A cobbled together contract
In Medirest, both the High Court and Court of Appeal agreed that the contract was a mess. It was based on a standard NHS form into which a PFI mechanism has been added. The trial judge observed that “The cobbled together nature of the contract did not assist its use by either Medirest or Trust staff” and Jackson LJ stated that “The package of contract documents contains some puzzles and inconsistencies which gave rise to conflict between the parties”.
Against that background, it is not surprising that the good faith clause was not as clear as it could be.
Two possible interpretations
The good faith argument rested on the wording of clause 3.5. In Jackson LJ’s view, the clause was a jumble of different statements set out in an incoherent order. He observed that “It has different possible meanings, depending upon where one places the caesuras and what imaginary punctuation one inserts”.
Caesurae are not often referred to in legal writing. Wikipedia describes a caesura as a “complete pause in a line of poetry or in a musical composition”, often used in Greek and Latin verse.
How does a caesura affect the interpretation of contract? It means an imaginary pause.
Here’s an example of a phrase that changes its meaning, depending where the reader puts the caesura: a road sign stating “Slow children crossing”.
In Medirest, in clause 3.5, the placing of the imaginary pause and lack of punctuation determined whether the contract had a wide and general good faith duty (as the trial judge found) or a narrow good faith duty limited to the two specific purposes set out in the clause (as the Court of Appeal found). By adding punctuation and numeration, the judgment identifies the two possible interpretations and chooses one as the correct meaning.
Punctuation, commas and full stops
In 1918, determining the meaning of a deed made in 1894, Lord Atkinson stated that “Punctuation is a rational part of English composition, and is sometimes quite significantly employed. I see no reason for depriving legal documents of such significance as attaches to punctuation in other writings” (Houston and Others v Burns and Another  AC 337).
However, it is still about the substance of the words. In Scheldebouw v St James Homes  EWHC 89 (TCC), the court held that the presence of certain full stops could not override the obvious meaning of a clause. Similarly, in Dorset County Council v Southern Felt Roofing (1989) 48 BLR 96 there was a debate about the absence of a comma between the words “loss” and “claim”, since the comma did appear in the original standard form. The trial judge rejected an argument made with “more courage than manifest conviction” that this was a deliberate omission with the intent of referring to a “loss claim”.
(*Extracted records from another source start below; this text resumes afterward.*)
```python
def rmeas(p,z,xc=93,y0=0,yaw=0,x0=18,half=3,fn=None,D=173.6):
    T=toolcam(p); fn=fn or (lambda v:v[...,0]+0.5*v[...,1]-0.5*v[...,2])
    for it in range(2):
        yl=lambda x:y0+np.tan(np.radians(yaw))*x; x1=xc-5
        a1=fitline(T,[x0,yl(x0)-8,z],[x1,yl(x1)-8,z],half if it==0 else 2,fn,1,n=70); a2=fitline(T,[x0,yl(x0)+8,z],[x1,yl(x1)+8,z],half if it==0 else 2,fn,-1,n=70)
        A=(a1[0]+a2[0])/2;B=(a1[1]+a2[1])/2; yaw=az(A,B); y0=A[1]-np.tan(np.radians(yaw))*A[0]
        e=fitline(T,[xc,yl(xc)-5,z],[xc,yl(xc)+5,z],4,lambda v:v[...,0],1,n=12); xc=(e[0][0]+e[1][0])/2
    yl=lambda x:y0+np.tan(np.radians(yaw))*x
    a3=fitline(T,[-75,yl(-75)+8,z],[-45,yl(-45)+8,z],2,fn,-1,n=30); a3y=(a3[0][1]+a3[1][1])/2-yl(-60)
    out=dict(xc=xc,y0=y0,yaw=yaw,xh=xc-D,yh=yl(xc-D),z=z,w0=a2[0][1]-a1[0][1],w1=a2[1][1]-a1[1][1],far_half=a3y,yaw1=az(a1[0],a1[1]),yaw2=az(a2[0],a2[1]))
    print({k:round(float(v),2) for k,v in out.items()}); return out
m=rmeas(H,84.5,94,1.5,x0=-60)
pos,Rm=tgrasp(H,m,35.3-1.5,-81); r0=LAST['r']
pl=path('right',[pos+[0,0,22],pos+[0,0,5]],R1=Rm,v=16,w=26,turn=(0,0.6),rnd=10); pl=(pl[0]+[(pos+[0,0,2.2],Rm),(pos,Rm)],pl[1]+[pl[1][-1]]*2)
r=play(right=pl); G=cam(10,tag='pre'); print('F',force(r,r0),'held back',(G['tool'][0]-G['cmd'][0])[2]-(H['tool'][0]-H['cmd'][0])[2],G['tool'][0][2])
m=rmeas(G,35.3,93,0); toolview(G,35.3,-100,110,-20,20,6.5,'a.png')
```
Legal documents are not the impenetrable documents they used to be over 100 years ago and the Plain English Campaign is a good thing. But punctuation is still important, if the battle over the apostrophe being dropped by the North East Lincolnshire Council is anything to go by. The lesson is, as ever, to get the words right and not to forget the significance of punctuation.
I’ll leave you to make up your own minds with this final example: “Lawyers give poor free legal advice”.